What on earth will my son remember about what it felt like to be nine this year? What will all our lives be like after this? It’s hard to know now how this will feel in 30-odd years, but even then, I’m sure it will feel strange.
By then we were approaching the Coliseum exit, entering a lane guarded by police. The vast parking lot was given over to several checkpoints, and a long cone maze.
The first people we met were surely volunteers, directing traffic. I felt a little lump of gratitude in my throat. Beyond them, in their fatigues, were the corps of FEMA workers, checking my appointment code. The lump in my throat grew. With extraordinary kindness and precision, they directed us into and through the cone maze, which led to the distant glinting tents.
As we entered this oddly converted landscape, I could see in my mind’s eye a montage of all the converted parking lots we’ve entered this year; the parking lots down on San Pablo Avenue where we’d pulled in to be swabbed or to spit, the time the whole family got tested in a parking lot in Salt Lake City because we had fled the fires in California and wanted to be safe to see our relatives on their farm. I thought about how many health care workers have stood around in tents in parking lots all year, swabbing and recording, sticking Q-tips through windows, and I felt somehow dizzy, thinking about this mass project – of trying to get people tested, of trying to keep people safe. Just at this moment, another FEMA worker in her fatigues ushered us along.
As she did, I realized that the quavery feeling I was having was not a side effect of frozen yogurt or of my nostalgia ballgames past, but was pure and simple, present tense relief.

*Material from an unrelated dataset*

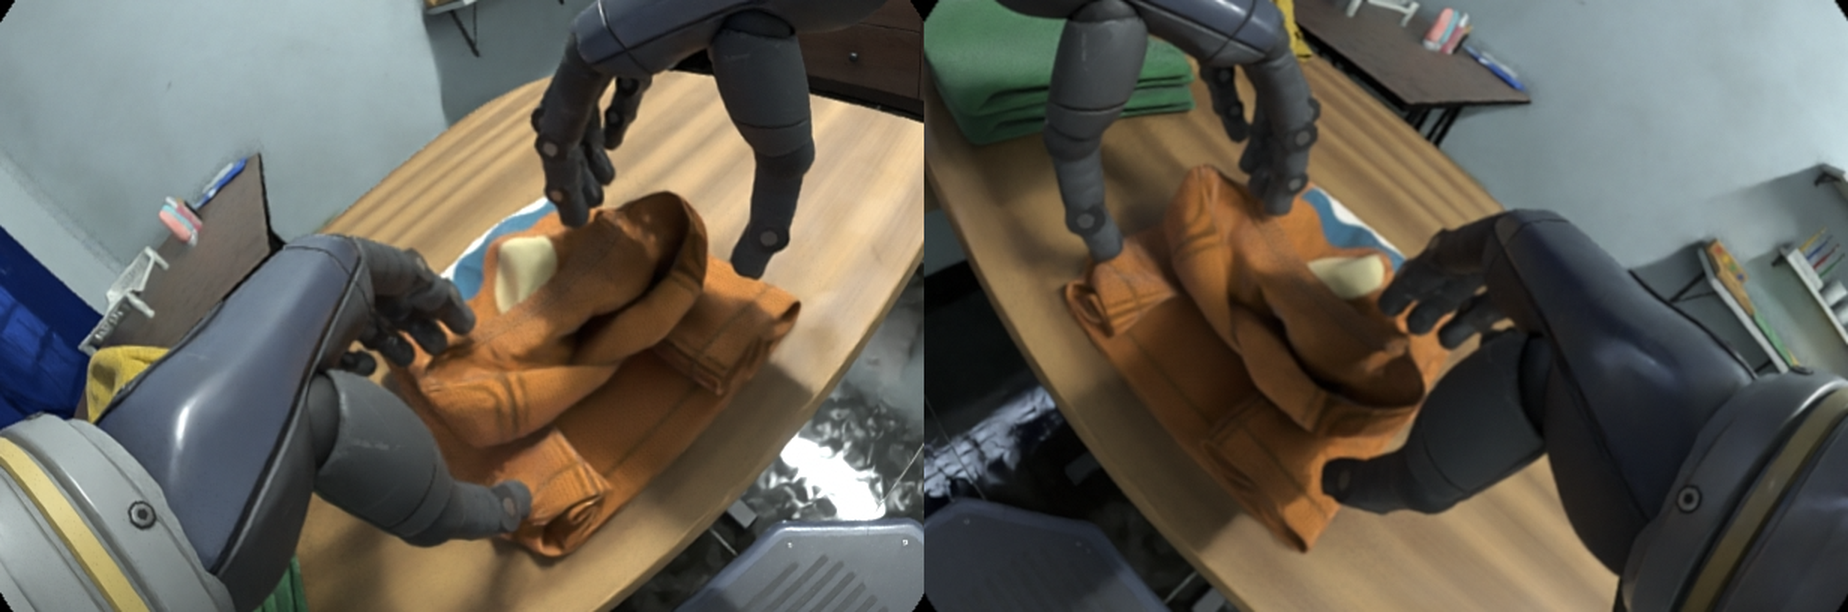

Here this is: An emergency. And here these are: People here to manage it. Here is our federal government, organizing the response. No, it is not as fast as we would like. Yes, it is hard to wait. How often this year it has been easy to be impatient or sad or furious. Right then, I realized, I felt sudden, abundant gratitude.
Just like that, I was at the tent and rolling down my window, and exposing my shoulder, and turning to face my son, who was chatting about how much he wants to go to a ballgame. Keith, the masked man with kind eyes, was jabbing my shoulder, and I didn’t have to look. He said something nice to my son – “I bet you’re quite a slugger!” – and poof, we were pulling ahead to the place where we could honk our horn in case anything goes wrong, except no one was honking.
In the blessed silence, I felt like Jello. The 15 minutes we are supposed to wait flew by, and then we were back out again, entering the freeway, and suddenly everything seemed so much more beautiful, even the trash in the gully, and the graffitied sides of the boxcars, rising against the green grass of spring. We rose up on the 880. Against a peach-colored sky, San Francisco and the bridge looked like an elaborate layered cutout in a children’s book, and the distant city seemed like the most beautiful place, and I realized that it is a beloved place, a not-so-distant place, a part of the world that one day, not so far from now, many people will be able to collectively reenter.
“I wonder if you’ll remember today,” I said to my son.
“Maybe. I don’t know,” he said. “I’m glad I was here.” He paused.
Do you think we can go to a ballgame this summer?’”
Maybe not this summer, kid, but soon. But soon.